Excusing Performance In The Wake Of Coronavirus (COVID-19)

Morrison & Foerster LLP

The cover of this week’s issue of The Economist shows a picture of the globe with a “Closed” sign hanging over it. So what happens when global commerce grinds nearly to a halt, as appears to be happening? And what happens to contractual relationships when an increasing number of businesses are being directed to shut down operations under “shelter in place” orders—as has happened in California, New York and elsewhere in the past 48 hours?

We’re finding out. The COVID-19 pandemic has already disrupted global supply chains and impacted the ability of businesses around the world to maintain operations and fulfill contractual obligations. Last week (what seems like a year ago now), the World Health Organization declared COVID-19 a global pandemic, and in the last few days, governments worldwide have imposed travel and public-gathering restrictions, state and local governments have closed schools and libraries, and a wide range of private businesses have voluntarily shuttered.

With this scale of disruption, companies are finding themselves unable to meet their contractual obligations—or they are faced with counterparties telling them that they are unable to do so. Soon enough, companies will likely find themselves on both sides of this line, depending on the contract. So what can you do to protect your companies given the onslaught of cancellations and busted contracts?

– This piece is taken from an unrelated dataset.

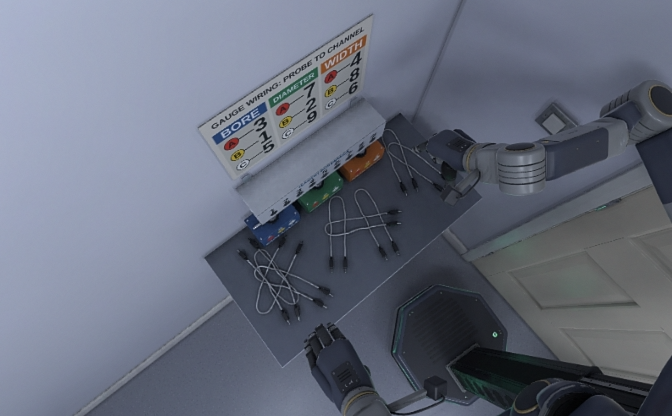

First and foremost, review the text of your key agreements to see if they contain a force majeure or other relevant provision. Broadly speaking, the purpose of a force majeure provision is to “relieve a party from its contractual duties when its performance has been prevented by a force beyond its control or when the purpose of the contract has been frustrated.” Phillips Puerto Rico Core, Inc. v. Tradax Petroleum, Ltd., 782 F.2d 314, 319 (2d Cir. 1985). As with any contractual dispute, the specific contract language, the governing law, and the specific facts will drive the resolution of any dispute about performance—and courts are likely to apply a force majeure clause narrowly. So bear in mind a few key questions when reviewing your contract’s force majeure provision:

  • What events qualify as force majeure? Does the contract use only broad language, such as “an event beyond the control of the parties that prevents a party from complying with its obligations?” Or does it identify qualifying events with particularity, such as war, terrorism, acts of God, or epidemics? If your contract does not specify pandemics—many do not—consider what category the COVID-19 pandemic may fall into.
  • What, specifically, is the event you or your counterparty identify as a force majeure event? Is it the COVID-19 pandemic itself? Or government regulation enacted in response? Or the collapse of the market in your industry as a result? These questions matter because they may determine other issues, such as notice (when notice was triggered depends on the event that you identify as force majeure), foreseeability, and the relationship between the force majeure event and a party’s ability to perform (in other words, the pandemic itself may not make performance impossible but a government regulation requiring your work force to remain at home may do so).
  • Does the force majeure event turn on foreseeability? Pay special attention to the date of the contract, as the risk of the coronavirus’s global spread may or may not have been foreseeable at the time the contract was signed.
  • Does the force majeure provision turn on the degree to which the pandemic (or another qualifying force) makes performance impossible? Simply because performance is more expensive or burdensome does not necessarily excuse non-performance, even under a force majeure clause. On the other hand, absolute impossibility may not be required.
  • Even if the COVID-19 pandemic qualifies as force majeure event under the contract, is performance excused? Some contracts provide that if the other party has to cover because of your non-performance, the other party is entitled to the cost difference.
  • Does force majeure apply only to certain obligations? For example, would the force majeure clause excuse performance by a specified date, but not apply to intervening payment obligations?
  • Does the force majeure provision require notice within a specified period of time from the identified force majeure event? Again, if it does, consider carefully what event is identified as force majeure to determine whether notice is timely.
  • What is the effect of invoking the force majeure provision? Many agreements provide that if a party’s performance is excused under the provision for a specified period of time, the other party may terminate the contract. Would that be acceptable to you, if you are considering invoking the force majeure provision, and would you want to terminate the contract if your counterparty invokes the force majeure provision?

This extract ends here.